As lawmakers scurried to keep the government open and head home for the holidays, they wrapped spending and tax deals into a costly measure that highlighted our nation’s mismatched energy policies.
Specifically, this monster bill extended and restored tax incentives for wind and solar power while lifting a ban on crude-oil exports that began during Jimmy Carter’s presidency.
On the one hand, the private sector can keep generating a growing share of the nation’s electricity from renewable, free, and non-polluting resources. On the other hand, some oil that might have stayed in the ground just became more likely to be extracted and burned.
But the deal’s contradictory compromises won’t cancel each other out. Ultimately, the Republican-led Congress — which largely pledges its allegiance to Big Oil — wasted no time in helping the United States adhere to its commitments under the global accord sealed in Paris.
As more homeowners, drivers, industries, and utilities draw their power from the sun and the wind, catastrophic climate change will become less likely. And the long-term climate benefits of boosting wind and solar power for five more years will outweigh the potential climate pollution from allowing crude exports, Council on Foreign Relations energy expert Michael Levi predicts.
Currently, oil prices are so depressed due to a global glut that there’s little demand elsewhere for U.S. crude. If oil markets bounce back, the long-term climate consequences of this largely symbolic victory for Big Oil will probably be small.
Stretching renewable-energy credits out for another five years, however, will deliver major relief to the wind industry. The Production Tax Credit, its primary source of federal support, had been in limbo for most of the past two years.
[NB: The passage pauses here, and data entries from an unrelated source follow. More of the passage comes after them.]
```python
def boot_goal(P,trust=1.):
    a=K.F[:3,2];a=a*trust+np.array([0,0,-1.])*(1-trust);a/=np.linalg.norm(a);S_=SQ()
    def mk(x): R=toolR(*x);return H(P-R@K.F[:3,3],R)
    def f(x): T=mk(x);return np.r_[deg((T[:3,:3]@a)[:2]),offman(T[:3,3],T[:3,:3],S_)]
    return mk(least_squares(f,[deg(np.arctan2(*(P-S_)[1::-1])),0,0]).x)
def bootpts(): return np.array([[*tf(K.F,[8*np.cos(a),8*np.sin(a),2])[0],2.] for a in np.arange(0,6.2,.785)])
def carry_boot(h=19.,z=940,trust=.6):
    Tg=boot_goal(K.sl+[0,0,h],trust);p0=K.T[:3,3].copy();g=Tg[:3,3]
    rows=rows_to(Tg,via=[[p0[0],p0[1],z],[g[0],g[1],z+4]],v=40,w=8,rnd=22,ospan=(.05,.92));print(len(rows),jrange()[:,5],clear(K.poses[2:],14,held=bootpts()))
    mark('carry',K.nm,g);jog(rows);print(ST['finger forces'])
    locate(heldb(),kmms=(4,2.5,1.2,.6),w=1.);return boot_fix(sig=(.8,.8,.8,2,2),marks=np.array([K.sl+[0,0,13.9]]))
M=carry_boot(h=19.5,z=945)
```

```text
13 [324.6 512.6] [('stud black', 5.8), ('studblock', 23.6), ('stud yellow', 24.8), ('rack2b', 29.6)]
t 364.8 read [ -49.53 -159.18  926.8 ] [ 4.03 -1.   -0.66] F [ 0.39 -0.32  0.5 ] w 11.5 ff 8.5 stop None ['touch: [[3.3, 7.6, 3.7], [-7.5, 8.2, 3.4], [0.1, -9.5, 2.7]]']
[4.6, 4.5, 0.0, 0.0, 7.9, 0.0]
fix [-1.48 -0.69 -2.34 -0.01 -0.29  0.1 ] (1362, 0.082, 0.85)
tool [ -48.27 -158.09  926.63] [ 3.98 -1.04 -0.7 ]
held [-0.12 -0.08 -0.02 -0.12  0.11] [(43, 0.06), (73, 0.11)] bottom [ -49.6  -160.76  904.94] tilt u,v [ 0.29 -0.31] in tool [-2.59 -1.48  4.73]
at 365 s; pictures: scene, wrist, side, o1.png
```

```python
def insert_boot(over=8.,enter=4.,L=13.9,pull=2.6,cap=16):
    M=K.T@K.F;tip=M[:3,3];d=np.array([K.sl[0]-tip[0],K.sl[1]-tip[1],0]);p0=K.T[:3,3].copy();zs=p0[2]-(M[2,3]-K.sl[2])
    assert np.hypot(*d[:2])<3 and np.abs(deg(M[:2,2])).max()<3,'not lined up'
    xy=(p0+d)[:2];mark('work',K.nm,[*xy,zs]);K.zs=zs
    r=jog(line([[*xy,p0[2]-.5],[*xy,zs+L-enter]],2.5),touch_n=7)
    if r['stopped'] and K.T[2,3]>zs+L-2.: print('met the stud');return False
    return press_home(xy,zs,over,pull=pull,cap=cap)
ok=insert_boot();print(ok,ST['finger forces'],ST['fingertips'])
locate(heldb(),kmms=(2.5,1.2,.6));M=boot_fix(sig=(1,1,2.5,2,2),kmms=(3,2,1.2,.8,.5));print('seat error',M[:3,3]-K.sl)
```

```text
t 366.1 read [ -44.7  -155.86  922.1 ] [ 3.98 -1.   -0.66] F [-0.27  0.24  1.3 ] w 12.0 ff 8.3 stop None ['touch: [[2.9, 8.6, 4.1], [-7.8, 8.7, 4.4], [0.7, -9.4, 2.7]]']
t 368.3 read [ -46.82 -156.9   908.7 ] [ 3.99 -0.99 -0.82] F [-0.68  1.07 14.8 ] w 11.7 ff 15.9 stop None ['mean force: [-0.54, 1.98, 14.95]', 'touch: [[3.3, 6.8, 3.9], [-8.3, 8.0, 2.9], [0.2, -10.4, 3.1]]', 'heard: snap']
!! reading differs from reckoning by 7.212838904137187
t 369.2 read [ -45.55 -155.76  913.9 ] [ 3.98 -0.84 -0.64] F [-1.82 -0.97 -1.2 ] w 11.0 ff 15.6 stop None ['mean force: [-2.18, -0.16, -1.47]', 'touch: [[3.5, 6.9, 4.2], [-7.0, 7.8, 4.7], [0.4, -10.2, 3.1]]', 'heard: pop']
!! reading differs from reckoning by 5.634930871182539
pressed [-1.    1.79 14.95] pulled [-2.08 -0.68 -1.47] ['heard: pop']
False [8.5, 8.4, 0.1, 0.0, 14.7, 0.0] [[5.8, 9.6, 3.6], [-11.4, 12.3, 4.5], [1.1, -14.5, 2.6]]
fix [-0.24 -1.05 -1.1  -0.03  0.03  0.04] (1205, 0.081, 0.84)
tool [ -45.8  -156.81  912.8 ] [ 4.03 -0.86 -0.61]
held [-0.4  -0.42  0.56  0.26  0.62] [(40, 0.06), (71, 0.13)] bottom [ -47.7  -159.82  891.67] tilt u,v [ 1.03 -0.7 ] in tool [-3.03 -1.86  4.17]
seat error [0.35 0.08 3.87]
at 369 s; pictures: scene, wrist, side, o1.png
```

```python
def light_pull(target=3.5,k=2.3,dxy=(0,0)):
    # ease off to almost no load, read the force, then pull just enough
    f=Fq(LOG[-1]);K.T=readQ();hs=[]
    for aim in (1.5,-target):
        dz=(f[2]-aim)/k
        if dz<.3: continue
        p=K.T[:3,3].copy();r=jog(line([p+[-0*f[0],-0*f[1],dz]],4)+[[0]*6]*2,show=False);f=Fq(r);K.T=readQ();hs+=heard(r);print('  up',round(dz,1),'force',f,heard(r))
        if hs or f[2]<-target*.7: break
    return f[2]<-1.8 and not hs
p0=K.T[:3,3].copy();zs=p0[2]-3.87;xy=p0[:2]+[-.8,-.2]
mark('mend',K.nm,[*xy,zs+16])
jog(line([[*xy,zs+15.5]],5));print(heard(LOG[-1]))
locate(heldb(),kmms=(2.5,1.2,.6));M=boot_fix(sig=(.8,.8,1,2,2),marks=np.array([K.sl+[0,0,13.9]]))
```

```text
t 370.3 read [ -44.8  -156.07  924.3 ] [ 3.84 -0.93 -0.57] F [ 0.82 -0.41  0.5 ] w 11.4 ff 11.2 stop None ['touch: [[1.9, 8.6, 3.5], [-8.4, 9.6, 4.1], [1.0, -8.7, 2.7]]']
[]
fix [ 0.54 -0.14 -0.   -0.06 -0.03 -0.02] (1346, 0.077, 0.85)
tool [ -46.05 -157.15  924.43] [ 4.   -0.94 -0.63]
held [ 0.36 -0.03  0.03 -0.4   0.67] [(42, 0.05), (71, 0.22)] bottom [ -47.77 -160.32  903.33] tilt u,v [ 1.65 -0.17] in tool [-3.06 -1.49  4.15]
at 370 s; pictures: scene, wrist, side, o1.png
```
Then there’s the solar energy Investment Tax Credit. Without the new tax deal, it would have expired at the end of 2016. Now it’s assured through 2022.
Wait. Many Republican lawmakers scoff at the notion of climate action and are trying to sabotage President Obama’s Clean Power Plan. Why would they buttress renewable energy right after the Paris deal?
There are plenty of reasons.
Take job creation. The solar industry alone already employs 200,000 workers and anticipates bringing another 140,000 on board because of the tax credit’s extension. It also goes out of its way to hire veterans and plans on hiring 50,000 of them by 2020.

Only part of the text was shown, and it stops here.